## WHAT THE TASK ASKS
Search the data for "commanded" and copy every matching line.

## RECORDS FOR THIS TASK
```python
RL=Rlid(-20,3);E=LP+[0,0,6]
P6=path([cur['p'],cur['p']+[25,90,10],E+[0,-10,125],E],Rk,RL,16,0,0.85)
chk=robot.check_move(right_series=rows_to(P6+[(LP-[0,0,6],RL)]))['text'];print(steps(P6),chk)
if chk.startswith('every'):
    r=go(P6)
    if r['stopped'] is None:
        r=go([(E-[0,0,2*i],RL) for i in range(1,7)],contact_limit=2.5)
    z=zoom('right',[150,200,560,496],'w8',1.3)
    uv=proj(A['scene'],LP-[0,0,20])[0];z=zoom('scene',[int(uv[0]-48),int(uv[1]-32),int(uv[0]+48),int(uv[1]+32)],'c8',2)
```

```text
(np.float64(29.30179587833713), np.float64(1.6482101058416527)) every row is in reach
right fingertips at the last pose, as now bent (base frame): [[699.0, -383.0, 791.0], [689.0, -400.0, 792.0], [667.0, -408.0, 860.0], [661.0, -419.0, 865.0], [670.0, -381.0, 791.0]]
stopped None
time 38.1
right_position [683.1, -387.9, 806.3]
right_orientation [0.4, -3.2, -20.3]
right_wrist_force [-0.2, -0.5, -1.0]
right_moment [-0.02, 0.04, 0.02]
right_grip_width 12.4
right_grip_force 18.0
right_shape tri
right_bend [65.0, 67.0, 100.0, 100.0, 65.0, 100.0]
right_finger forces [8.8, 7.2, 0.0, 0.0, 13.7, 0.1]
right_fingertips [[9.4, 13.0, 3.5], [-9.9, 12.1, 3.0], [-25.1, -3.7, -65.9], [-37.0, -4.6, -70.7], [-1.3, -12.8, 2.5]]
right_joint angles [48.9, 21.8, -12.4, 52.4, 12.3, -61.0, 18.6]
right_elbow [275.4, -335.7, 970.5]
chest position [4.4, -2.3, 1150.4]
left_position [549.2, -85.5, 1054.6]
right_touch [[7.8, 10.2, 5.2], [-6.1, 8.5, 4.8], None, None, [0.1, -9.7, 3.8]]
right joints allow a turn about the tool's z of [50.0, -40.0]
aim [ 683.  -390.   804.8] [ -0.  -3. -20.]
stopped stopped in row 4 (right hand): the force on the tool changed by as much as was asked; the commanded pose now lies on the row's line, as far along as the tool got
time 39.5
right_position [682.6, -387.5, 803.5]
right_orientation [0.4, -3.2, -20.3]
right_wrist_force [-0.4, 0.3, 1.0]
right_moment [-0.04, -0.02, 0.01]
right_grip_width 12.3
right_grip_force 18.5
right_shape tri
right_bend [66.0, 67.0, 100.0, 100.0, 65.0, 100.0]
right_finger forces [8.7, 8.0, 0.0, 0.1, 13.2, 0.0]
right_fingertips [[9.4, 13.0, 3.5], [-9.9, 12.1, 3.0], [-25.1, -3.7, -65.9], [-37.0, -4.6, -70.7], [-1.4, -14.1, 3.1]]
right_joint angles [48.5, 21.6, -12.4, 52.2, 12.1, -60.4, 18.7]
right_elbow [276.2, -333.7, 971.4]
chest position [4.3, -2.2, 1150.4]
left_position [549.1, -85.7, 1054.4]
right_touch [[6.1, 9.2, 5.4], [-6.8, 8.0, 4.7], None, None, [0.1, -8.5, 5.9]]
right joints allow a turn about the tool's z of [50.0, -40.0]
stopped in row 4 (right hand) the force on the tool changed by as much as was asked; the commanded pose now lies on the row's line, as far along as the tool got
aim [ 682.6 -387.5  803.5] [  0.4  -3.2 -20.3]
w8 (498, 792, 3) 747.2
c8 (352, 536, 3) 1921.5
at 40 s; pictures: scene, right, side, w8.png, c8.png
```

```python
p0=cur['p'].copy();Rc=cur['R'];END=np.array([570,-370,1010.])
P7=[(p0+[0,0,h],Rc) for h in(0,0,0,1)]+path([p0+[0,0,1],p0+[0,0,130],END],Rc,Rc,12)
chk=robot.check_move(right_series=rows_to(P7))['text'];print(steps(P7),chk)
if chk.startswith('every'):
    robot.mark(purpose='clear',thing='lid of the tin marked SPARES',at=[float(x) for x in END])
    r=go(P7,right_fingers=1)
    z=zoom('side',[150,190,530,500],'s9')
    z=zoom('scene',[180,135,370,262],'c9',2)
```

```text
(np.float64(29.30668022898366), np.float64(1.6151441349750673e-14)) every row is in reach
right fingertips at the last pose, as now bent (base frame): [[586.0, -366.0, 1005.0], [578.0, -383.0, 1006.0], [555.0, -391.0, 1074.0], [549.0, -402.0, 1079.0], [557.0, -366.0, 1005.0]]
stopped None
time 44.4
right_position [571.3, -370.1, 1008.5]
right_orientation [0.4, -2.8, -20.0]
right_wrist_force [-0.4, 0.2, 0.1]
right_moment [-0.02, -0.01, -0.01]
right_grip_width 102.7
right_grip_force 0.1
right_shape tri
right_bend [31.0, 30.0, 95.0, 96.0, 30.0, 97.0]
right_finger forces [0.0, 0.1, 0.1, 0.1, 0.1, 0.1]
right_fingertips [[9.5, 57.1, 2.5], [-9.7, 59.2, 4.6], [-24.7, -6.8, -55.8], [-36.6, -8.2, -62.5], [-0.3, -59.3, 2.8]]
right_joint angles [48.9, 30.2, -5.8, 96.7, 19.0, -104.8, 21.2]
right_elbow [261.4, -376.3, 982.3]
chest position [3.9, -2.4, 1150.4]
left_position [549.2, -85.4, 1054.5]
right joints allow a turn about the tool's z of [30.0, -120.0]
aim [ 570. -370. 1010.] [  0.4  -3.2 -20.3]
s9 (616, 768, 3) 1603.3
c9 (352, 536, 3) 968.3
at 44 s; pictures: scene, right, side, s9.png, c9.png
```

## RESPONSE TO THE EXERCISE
stopped stopped in row 4 (right hand): the force on the tool changed by as much as was asked; the commanded pose now lies on the row's line, as far along as the tool got
stopped in row 4 (right hand) the force on the tool changed by as much as was asked; the commanded pose now lies on the row's line, as far along as the tool got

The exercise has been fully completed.